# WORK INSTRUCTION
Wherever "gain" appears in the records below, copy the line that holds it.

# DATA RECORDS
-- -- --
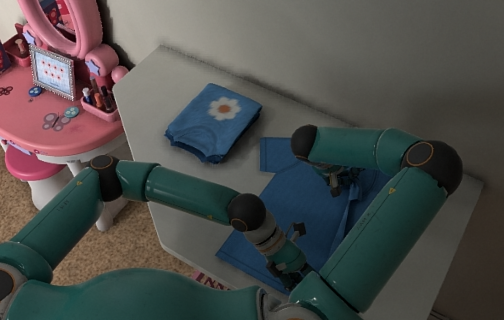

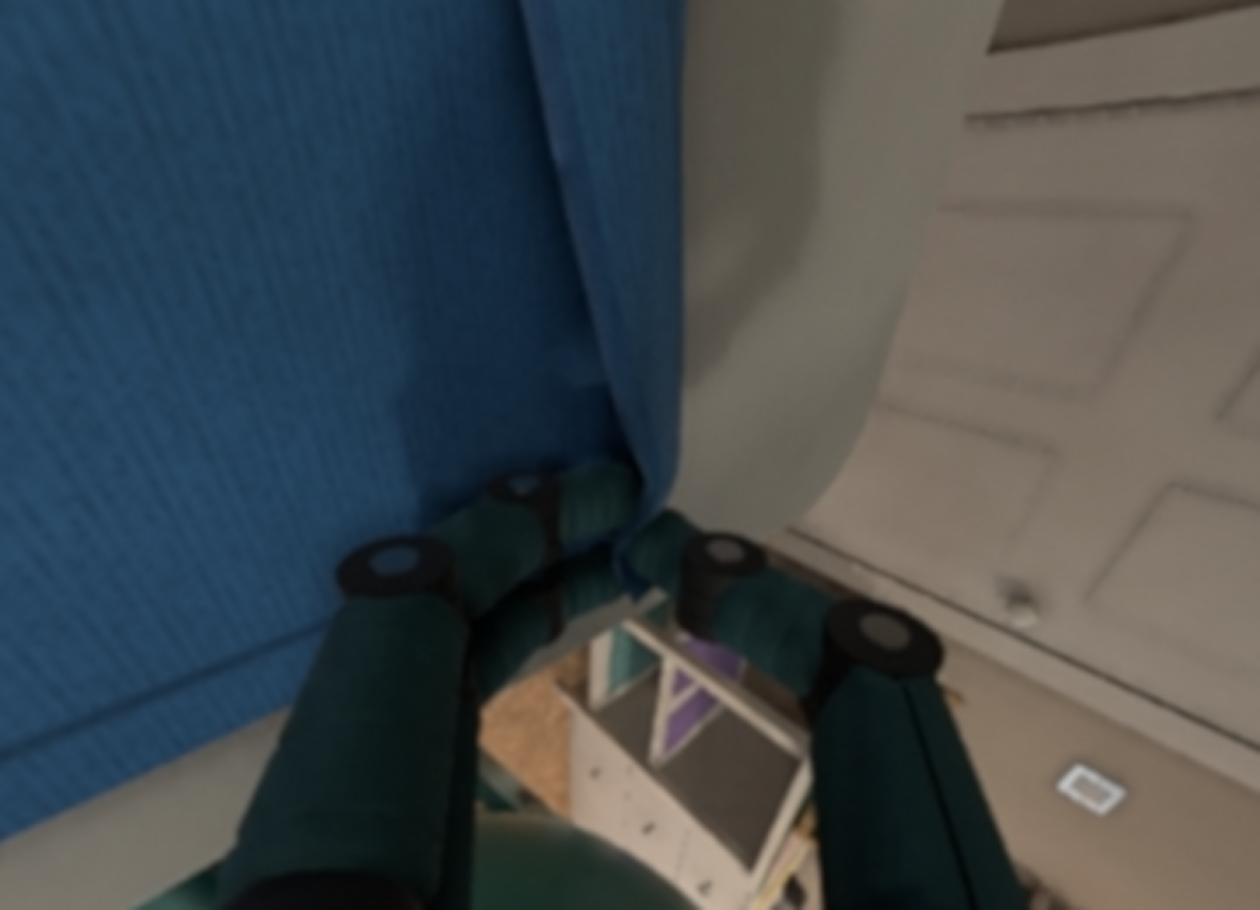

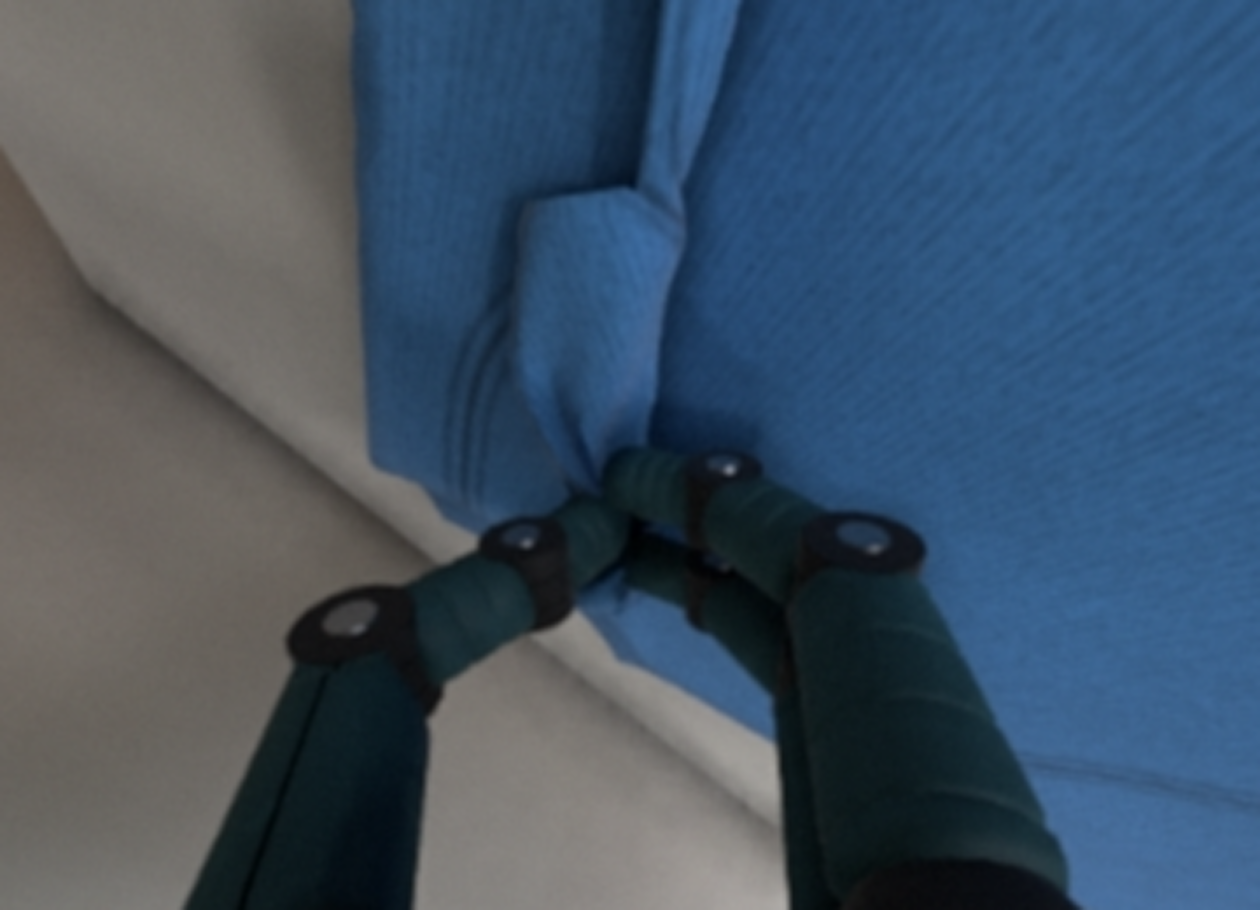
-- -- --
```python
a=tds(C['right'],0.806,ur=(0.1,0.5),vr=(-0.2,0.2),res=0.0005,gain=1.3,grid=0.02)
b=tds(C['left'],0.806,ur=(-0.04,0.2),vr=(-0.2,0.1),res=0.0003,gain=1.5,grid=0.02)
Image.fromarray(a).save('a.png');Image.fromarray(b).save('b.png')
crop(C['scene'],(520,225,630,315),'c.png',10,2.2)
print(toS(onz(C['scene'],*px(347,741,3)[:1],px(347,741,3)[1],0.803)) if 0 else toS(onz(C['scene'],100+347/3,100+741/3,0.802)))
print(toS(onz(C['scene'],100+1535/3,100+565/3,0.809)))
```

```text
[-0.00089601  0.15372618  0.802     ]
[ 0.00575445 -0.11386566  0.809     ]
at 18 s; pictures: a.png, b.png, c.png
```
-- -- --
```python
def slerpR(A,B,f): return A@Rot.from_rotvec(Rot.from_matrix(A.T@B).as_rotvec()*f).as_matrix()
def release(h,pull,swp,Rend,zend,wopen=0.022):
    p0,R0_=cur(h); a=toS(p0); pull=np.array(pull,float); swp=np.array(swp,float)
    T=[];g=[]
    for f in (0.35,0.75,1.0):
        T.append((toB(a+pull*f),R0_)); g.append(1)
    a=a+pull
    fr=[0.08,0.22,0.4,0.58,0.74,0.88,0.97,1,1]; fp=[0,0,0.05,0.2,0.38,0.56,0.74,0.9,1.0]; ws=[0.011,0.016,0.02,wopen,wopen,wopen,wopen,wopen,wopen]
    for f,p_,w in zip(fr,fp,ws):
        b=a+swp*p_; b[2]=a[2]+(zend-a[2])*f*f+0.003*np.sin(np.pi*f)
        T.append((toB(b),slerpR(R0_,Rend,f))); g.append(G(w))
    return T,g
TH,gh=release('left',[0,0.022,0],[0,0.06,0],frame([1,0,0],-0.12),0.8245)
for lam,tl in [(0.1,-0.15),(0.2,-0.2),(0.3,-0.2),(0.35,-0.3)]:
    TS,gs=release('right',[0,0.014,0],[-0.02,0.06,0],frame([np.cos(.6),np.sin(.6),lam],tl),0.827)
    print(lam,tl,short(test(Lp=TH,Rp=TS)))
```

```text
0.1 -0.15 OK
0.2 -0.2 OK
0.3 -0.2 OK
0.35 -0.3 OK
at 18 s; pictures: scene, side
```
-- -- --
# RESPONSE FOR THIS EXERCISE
a=tds(C['right'],0.806,ur=(0.1,0.5),vr=(-0.2,0.2),res=0.0005,gain=1.3,grid=0.02)
b=tds(C['left'],0.806,ur=(-0.04,0.2),vr=(-0.2,0.1),res=0.0003,gain=1.5,grid=0.02)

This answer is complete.